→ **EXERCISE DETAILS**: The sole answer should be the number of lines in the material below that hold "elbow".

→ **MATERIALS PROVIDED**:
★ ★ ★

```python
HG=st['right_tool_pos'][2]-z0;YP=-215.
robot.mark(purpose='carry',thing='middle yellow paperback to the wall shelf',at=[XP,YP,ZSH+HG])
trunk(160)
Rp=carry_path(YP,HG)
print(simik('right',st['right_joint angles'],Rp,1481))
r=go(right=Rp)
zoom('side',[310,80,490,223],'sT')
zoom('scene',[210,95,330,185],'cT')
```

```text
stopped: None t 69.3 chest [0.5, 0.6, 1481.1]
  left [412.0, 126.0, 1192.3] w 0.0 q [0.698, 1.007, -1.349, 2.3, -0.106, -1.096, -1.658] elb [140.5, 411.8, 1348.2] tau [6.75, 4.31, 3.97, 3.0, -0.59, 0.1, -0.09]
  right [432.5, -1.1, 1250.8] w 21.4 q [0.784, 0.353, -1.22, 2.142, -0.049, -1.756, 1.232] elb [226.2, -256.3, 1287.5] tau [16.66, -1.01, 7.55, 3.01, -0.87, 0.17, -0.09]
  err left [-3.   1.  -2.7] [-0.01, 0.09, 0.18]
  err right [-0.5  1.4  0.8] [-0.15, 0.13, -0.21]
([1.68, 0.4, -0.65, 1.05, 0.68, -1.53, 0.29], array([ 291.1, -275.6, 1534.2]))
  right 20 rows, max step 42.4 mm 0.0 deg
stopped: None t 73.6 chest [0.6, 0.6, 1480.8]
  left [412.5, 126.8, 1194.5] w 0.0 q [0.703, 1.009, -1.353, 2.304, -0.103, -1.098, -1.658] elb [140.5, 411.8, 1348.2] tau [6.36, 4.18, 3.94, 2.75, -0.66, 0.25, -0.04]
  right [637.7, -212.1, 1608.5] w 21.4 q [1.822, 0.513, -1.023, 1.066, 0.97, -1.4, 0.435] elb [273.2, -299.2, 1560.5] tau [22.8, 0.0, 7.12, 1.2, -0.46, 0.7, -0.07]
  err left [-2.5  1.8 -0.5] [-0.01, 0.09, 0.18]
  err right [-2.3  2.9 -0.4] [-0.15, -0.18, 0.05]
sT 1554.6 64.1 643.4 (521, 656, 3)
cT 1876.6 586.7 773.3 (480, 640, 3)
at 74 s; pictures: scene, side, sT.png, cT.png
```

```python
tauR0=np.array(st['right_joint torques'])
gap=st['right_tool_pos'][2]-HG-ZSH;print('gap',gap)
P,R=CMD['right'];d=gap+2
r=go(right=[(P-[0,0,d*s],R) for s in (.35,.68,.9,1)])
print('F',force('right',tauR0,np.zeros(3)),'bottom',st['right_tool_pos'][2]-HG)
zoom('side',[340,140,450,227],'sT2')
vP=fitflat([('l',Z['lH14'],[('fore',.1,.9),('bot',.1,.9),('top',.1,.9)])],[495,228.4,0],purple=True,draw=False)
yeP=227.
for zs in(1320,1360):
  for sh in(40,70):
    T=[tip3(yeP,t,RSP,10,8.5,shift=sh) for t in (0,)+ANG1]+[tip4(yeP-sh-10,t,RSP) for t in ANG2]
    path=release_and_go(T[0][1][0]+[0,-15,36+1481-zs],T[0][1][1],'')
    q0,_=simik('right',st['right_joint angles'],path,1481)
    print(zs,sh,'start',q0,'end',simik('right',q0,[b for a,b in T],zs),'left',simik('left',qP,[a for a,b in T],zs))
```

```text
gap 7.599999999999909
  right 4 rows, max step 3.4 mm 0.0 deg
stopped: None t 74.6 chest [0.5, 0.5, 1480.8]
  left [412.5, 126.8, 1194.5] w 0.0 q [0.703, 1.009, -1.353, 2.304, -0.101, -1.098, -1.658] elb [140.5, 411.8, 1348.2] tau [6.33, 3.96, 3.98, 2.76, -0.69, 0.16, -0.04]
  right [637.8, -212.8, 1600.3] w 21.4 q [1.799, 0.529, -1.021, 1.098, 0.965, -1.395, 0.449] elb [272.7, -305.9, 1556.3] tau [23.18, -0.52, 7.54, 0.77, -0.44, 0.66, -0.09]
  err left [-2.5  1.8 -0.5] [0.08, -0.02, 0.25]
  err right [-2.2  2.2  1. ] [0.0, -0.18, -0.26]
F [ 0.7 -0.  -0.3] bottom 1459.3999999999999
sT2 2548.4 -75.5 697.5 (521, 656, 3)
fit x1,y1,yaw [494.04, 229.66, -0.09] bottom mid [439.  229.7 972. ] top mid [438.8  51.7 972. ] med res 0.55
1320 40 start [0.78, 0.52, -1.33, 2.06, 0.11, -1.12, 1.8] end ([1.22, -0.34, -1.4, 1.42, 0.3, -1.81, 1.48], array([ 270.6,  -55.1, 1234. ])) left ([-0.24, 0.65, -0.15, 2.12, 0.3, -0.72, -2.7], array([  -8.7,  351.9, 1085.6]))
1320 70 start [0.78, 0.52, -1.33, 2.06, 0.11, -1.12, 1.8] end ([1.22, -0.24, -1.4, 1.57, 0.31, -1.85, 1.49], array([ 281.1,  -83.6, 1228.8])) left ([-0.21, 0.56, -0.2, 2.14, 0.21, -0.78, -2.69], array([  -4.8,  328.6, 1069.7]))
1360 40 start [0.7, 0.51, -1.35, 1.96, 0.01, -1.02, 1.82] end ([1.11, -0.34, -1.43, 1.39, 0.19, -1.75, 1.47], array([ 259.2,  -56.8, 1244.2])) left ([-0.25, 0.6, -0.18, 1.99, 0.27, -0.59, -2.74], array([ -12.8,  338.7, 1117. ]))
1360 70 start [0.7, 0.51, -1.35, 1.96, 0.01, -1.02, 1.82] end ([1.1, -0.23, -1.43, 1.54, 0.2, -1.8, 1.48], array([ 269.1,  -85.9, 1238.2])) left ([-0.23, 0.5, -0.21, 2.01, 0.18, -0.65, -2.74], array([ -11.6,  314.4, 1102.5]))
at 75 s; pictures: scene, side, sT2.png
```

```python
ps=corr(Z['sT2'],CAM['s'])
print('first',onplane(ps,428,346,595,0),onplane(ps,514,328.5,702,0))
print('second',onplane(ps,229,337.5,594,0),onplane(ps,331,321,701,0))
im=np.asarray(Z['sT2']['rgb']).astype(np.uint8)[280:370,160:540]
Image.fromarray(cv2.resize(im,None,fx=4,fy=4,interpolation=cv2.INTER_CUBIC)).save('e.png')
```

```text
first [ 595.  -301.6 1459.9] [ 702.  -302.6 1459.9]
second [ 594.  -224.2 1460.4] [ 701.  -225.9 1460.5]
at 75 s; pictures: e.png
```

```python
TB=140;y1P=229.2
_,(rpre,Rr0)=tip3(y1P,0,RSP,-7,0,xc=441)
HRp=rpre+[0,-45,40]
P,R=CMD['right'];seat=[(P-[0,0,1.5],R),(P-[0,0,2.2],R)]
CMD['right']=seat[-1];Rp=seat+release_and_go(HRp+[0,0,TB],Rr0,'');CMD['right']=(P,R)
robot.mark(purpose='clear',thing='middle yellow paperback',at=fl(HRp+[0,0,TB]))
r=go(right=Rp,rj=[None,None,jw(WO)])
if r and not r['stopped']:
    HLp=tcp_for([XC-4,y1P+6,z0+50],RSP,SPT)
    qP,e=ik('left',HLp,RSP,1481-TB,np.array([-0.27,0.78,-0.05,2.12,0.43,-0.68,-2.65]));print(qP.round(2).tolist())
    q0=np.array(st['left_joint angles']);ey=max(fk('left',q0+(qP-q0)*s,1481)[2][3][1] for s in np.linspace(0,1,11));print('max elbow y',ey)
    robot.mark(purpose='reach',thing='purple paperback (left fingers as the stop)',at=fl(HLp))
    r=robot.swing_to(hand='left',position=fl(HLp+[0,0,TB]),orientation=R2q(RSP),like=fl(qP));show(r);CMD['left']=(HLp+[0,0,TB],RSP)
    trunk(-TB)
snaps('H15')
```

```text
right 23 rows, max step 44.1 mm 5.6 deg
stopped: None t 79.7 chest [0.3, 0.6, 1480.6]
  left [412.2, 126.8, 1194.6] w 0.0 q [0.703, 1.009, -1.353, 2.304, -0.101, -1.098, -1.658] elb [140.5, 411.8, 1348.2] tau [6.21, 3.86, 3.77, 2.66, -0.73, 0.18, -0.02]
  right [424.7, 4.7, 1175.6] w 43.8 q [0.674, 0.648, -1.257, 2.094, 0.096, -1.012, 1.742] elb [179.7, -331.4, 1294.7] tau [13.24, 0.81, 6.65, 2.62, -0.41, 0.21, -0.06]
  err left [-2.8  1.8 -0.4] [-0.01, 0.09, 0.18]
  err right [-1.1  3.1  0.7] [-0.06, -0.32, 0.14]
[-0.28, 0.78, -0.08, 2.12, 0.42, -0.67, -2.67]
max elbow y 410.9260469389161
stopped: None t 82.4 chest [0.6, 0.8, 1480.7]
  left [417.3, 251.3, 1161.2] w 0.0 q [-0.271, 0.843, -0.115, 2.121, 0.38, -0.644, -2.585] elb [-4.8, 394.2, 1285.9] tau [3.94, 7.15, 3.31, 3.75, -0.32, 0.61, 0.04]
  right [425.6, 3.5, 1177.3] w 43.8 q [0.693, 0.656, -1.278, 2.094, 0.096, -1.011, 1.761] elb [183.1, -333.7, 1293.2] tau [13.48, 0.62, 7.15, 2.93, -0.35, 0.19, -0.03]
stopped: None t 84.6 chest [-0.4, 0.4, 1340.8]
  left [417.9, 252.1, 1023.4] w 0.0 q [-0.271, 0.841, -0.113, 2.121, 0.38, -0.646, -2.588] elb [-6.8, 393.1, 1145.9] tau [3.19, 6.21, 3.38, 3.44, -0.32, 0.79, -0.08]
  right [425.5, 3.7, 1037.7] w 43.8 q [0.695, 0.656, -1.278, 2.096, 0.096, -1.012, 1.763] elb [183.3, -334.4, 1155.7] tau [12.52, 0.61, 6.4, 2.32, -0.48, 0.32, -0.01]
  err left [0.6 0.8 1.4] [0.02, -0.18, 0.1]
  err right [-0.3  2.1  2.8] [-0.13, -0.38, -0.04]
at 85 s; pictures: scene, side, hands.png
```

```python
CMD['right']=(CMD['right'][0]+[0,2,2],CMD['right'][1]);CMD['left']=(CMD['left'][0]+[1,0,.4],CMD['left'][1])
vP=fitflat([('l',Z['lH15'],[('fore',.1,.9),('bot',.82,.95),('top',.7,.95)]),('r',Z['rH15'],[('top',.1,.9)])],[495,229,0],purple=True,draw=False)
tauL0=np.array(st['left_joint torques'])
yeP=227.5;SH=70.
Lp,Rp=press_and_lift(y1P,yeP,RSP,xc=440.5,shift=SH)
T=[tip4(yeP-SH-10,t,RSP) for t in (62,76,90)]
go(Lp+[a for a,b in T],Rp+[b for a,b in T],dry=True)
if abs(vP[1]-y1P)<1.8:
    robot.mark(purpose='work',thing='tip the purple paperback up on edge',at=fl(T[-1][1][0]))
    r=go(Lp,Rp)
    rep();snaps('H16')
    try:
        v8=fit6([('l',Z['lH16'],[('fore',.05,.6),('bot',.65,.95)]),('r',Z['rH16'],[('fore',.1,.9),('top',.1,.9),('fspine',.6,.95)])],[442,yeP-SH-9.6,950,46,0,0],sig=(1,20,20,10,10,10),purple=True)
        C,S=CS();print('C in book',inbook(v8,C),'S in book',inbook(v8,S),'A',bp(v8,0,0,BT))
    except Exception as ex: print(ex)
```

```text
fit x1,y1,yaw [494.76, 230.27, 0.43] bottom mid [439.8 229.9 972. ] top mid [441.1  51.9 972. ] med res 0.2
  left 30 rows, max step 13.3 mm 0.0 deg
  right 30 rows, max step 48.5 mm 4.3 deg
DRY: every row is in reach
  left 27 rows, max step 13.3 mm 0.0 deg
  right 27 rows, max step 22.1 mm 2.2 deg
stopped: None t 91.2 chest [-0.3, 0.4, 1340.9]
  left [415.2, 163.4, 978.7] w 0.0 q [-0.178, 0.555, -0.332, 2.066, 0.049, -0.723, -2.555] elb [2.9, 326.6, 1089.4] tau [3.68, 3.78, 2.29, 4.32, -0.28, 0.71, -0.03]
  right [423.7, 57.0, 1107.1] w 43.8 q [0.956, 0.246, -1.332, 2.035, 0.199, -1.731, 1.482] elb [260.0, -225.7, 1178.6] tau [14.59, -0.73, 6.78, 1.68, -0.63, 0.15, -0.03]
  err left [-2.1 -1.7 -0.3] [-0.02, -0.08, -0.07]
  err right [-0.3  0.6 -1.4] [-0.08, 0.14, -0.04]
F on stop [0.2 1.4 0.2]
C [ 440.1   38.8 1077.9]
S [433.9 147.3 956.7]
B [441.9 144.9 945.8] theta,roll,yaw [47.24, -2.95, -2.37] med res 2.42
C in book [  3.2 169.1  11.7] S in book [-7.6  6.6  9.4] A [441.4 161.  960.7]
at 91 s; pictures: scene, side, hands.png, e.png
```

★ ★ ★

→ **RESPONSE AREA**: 2